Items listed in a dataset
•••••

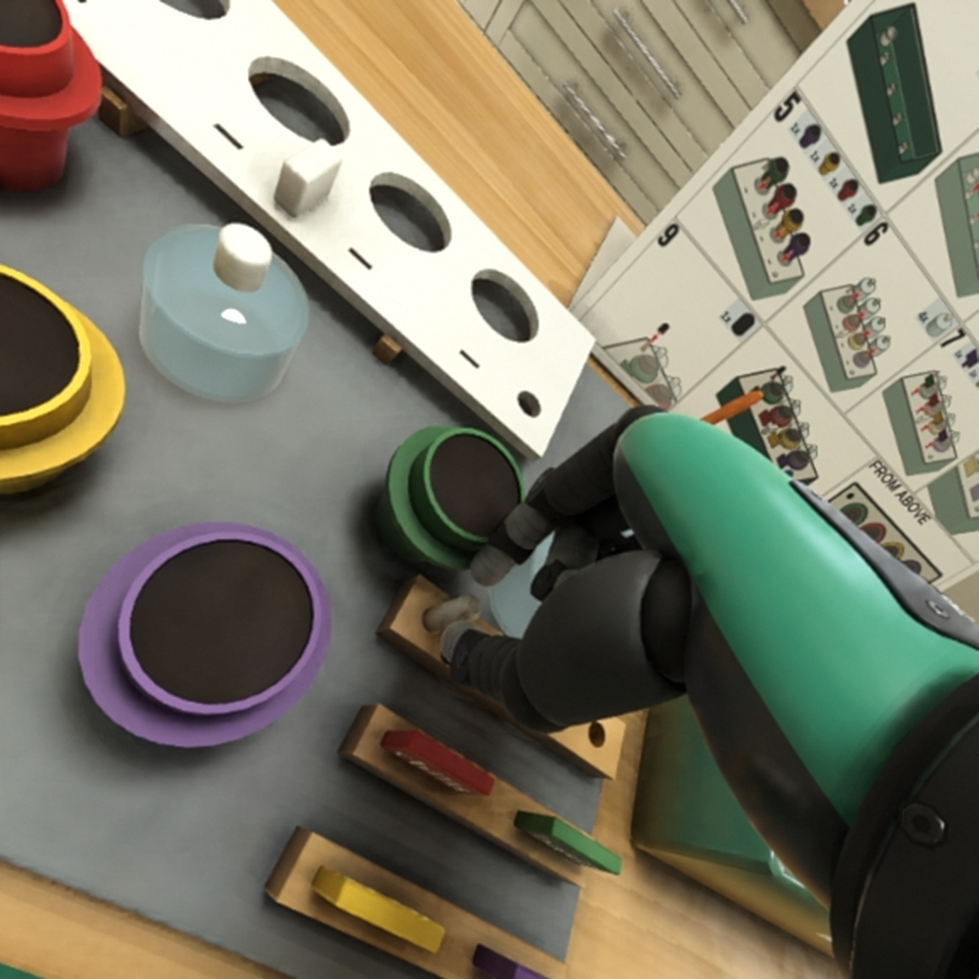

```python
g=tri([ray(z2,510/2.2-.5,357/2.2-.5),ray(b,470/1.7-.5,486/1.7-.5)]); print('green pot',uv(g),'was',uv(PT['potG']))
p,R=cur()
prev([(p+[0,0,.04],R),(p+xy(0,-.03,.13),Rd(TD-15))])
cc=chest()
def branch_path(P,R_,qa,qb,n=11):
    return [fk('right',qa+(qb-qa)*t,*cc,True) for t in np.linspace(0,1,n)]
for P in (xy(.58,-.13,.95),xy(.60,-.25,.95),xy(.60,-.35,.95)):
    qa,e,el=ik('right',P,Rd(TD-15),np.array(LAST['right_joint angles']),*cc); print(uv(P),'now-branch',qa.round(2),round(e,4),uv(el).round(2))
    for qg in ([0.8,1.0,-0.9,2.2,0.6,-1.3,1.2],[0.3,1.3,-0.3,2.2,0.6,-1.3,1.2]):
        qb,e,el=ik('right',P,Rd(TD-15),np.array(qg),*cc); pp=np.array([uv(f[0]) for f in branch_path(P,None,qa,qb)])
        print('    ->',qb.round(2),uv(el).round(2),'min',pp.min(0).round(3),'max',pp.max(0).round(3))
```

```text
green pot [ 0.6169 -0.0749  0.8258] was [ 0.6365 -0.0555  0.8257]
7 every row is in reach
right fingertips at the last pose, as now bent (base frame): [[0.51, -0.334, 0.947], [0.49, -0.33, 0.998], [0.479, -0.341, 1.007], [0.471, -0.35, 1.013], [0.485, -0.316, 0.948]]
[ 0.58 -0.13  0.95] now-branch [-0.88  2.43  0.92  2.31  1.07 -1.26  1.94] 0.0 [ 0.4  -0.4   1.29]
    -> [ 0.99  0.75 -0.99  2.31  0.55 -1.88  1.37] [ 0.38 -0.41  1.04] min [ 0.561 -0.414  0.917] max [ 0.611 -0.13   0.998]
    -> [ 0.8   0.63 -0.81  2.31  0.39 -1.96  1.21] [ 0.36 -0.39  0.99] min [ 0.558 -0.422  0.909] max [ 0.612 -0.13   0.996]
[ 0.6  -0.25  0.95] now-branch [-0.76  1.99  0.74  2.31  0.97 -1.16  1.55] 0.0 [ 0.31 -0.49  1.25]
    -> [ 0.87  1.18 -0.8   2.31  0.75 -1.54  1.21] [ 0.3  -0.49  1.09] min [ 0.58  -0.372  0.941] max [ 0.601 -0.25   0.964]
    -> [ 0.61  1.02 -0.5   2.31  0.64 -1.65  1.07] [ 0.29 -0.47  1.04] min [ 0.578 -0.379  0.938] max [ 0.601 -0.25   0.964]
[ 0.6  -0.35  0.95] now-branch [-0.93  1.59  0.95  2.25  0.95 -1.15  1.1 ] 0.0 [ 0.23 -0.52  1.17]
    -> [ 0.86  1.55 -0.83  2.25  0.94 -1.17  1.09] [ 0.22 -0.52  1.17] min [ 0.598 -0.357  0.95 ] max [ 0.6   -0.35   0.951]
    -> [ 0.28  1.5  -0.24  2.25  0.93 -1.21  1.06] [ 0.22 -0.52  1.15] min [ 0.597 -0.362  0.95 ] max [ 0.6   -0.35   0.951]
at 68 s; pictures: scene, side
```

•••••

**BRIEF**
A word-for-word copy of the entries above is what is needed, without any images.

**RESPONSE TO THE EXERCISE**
```python
g=tri([ray(z2,510/2.2-.5,357/2.2-.5),ray(b,470/1.7-.5,486/1.7-.5)]); print('green pot',uv(g),'was',uv(PT['potG']))
p,R=cur()
prev([(p+[0,0,.04],R),(p+xy(0,-.03,.13),Rd(TD-15))])
cc=chest()
def branch_path(P,R_,qa,qb,n=11):
    return [fk('right',qa+(qb-qa)*t,*cc,True) for t in np.linspace(0,1,n)]
for P in (xy(.58,-.13,.95),xy(.60,-.25,.95),xy(.60,-.35,.95)):
    qa,e,el=ik('right',P,Rd(TD-15),np.array(LAST['right_joint angles']),*cc); print(uv(P),'now-branch',qa.round(2),round(e,4),uv(el).round(2))
    for qg in ([0.8,1.0,-0.9,2.2,0.6,-1.3,1.2],[0.3,1.3,-0.3,2.2,0.6,-1.3,1.2]):
        qb,e,el=ik('right',P,Rd(TD-15),np.array(qg),*cc); pp=np.array([uv(f[0]) for f in branch_path(P,None,qa,qb)])
        print('    ->',qb.round(2),uv(el).round(2),'min',pp.min(0).round(3),'max',pp.max(0).round(3))
```

```text
green pot [ 0.6169 -0.0749  0.8258] was [ 0.6365 -0.0555  0.8257]
7 every row is in reach
right fingertips at the last pose, as now bent (base frame): [[0.51, -0.334, 0.947], [0.49, -0.33, 0.998], [0.479, -0.341, 1.007], [0.471, -0.35, 1.013], [0.485, -0.316, 0.948]]
[ 0.58 -0.13  0.95] now-branch [-0.88  2.43  0.92  2.31  1.07 -1.26  1.94] 0.0 [ 0.4  -0.4   1.29]
    -> [ 0.99  0.75 -0.99  2.31  0.55 -1.88  1.37] [ 0.38 -0.41  1.04] min [ 0.561 -0.414  0.917] max [ 0.611 -0.13   0.998]
    -> [ 0.8   0.63 -0.81  2.31  0.39 -1.96  1.21] [ 0.36 -0.39  0.99] min [ 0.558 -0.422  0.909] max [ 0.612 -0.13   0.996]
[ 0.6  -0.25  0.95] now-branch [-0.76  1.99  0.74  2.31  0.97 -1.16  1.55] 0.0 [ 0.31 -0.49  1.25]
    -> [ 0.87  1.18 -0.8   2.31  0.75 -1.54  1.21] [ 0.3  -0.49  1.09] min [ 0.58  -0.372  0.941] max [ 0.601 -0.25   0.964]
    -> [ 0.61  1.02 -0.5   2.31  0.64 -1.65  1.07] [ 0.29 -0.47  1.04] min [ 0.578 -0.379  0.938] max [ 0.601 -0.25   0.964]
[ 0.6  -0.35  0.95] now-branch [-0.93  1.59  0.95  2.25  0.95 -1.15  1.1 ] 0.0 [ 0.23 -0.52  1.17]
    -> [ 0.86  1.55 -0.83  2.25  0.94 -1.17  1.09] [ 0.22 -0.52  1.17] min [ 0.598 -0.357  0.95 ] max [ 0.6   -0.35   0.951]
    -> [ 0.28  1.5  -0.24  2.25  0.93 -1.21  1.06] [ 0.22 -0.52  1.15] min [ 0.597 -0.362  0.95 ] max [ 0.6   -0.35   0.951]
at 68 s; pictures: scene, side
```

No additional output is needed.